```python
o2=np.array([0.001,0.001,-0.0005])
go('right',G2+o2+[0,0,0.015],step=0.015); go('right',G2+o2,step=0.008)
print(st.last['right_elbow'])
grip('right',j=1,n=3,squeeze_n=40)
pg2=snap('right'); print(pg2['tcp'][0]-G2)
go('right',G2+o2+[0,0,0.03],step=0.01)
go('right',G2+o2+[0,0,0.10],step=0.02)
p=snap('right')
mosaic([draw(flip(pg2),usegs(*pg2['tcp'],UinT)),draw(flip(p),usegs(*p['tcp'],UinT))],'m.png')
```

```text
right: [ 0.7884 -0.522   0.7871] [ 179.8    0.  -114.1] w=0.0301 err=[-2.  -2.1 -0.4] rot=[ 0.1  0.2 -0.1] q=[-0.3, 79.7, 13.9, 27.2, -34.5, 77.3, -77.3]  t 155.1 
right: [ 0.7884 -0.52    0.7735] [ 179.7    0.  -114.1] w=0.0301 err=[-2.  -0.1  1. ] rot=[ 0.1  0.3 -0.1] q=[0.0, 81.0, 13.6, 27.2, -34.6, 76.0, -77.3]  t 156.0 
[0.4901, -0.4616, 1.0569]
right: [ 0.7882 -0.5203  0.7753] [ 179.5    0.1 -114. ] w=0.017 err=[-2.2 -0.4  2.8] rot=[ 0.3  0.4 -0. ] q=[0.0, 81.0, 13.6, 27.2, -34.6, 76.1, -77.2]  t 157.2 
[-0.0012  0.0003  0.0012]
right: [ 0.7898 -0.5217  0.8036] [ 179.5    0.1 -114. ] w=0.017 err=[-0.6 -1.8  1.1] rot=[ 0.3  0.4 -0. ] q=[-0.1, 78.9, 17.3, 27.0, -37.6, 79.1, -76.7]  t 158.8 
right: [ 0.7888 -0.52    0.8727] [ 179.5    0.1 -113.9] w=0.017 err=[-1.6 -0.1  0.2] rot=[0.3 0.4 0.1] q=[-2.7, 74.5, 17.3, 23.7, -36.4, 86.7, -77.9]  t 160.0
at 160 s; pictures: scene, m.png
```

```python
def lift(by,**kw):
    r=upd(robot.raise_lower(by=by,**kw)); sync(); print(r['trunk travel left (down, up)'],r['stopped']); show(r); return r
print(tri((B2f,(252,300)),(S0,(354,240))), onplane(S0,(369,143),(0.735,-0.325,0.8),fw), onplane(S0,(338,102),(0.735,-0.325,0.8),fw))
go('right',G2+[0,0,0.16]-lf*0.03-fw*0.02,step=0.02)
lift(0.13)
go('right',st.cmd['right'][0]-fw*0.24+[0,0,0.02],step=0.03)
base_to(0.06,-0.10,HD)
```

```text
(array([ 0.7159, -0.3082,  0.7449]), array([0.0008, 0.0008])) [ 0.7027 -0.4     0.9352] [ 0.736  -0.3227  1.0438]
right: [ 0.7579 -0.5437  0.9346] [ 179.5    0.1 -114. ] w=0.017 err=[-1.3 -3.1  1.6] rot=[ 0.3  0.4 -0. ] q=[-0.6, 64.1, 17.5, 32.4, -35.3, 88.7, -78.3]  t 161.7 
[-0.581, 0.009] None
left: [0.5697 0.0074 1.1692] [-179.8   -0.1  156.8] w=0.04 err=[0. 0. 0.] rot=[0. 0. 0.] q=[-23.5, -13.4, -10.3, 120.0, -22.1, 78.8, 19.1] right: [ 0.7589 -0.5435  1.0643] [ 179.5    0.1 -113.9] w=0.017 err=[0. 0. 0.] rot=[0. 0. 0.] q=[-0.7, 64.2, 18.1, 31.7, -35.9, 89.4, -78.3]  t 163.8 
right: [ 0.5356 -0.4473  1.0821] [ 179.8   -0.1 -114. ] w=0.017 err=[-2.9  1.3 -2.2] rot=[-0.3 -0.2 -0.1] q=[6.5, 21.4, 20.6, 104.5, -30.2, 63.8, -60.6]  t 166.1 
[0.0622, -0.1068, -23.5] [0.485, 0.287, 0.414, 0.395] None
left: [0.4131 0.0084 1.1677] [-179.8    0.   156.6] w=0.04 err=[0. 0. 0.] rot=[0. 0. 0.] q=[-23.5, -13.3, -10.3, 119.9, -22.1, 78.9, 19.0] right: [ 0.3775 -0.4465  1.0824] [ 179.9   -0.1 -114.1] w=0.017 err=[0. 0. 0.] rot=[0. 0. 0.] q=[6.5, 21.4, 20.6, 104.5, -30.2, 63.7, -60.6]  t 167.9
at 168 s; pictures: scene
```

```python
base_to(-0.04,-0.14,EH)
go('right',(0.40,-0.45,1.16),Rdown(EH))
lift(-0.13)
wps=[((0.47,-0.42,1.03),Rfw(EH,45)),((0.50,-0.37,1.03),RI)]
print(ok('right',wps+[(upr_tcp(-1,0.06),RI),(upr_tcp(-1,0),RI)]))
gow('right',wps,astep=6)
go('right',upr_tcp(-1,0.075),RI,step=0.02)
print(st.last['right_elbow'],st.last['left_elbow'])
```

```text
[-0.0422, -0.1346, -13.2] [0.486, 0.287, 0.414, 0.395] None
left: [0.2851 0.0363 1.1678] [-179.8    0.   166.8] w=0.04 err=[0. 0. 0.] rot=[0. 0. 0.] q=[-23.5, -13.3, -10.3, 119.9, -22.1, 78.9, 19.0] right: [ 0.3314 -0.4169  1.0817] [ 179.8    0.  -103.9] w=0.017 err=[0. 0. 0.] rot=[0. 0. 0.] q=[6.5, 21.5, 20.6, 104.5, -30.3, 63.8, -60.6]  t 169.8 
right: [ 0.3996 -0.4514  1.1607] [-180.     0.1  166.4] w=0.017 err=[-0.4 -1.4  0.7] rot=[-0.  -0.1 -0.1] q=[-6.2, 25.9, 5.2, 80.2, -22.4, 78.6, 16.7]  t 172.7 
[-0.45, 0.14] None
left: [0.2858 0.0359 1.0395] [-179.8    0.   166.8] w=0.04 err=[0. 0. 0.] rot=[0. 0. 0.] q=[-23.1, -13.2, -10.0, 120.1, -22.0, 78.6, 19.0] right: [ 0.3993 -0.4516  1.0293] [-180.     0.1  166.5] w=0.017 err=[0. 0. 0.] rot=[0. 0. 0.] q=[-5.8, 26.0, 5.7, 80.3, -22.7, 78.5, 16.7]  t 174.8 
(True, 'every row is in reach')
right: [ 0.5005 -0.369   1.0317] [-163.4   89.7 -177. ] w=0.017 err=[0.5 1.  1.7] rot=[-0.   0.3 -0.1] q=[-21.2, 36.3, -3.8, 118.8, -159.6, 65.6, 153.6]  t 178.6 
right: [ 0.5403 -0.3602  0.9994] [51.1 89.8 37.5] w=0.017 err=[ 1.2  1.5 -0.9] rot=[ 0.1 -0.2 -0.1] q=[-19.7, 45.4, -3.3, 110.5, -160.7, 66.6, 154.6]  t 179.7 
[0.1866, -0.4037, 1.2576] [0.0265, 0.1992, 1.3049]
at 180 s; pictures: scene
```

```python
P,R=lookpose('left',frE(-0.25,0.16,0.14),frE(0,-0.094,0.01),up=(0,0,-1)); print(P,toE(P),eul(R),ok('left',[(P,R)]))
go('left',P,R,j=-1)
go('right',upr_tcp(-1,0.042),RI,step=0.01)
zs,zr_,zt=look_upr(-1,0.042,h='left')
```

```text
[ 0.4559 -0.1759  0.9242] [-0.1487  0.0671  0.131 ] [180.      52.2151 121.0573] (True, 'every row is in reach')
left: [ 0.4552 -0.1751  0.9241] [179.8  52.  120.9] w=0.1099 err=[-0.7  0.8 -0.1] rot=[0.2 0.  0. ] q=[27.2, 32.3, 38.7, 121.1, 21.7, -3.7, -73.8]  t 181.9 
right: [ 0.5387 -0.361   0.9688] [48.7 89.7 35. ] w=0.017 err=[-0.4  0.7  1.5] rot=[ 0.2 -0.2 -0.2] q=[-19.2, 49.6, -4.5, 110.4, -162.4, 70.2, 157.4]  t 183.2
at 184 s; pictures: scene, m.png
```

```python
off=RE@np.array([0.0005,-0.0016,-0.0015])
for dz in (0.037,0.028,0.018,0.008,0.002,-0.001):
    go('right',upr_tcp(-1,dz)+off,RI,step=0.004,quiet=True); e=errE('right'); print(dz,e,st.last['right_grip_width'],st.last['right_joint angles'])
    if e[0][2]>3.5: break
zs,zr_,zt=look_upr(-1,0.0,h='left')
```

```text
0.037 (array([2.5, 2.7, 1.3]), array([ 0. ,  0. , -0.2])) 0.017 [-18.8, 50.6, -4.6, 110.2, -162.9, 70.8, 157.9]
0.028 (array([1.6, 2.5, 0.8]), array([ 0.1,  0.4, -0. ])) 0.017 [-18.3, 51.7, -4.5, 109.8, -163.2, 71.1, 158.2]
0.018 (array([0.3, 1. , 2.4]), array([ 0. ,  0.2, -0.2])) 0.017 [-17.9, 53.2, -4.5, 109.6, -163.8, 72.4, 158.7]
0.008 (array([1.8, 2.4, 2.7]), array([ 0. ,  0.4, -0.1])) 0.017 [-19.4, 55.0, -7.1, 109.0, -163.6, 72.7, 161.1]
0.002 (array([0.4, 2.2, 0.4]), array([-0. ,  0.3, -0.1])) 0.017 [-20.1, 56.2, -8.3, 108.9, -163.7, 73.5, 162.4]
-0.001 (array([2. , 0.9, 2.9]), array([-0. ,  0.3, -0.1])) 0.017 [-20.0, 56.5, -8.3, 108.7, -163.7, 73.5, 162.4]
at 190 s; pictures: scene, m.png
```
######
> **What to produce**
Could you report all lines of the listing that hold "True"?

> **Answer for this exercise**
(True, 'every row is in reach')
[ 0.4559 -0.1759  0.9242] [-0.1487  0.0671  0.131 ] [180.      52.2151 121.0573] (True, 'every row is in reach')
    go('right',upr_tcp(-1,dz)+off,RI,step=0.004,quiet=True); e=errE('right'); print(dz,e,st.last['right_grip_width'],st.last['right_joint angles'])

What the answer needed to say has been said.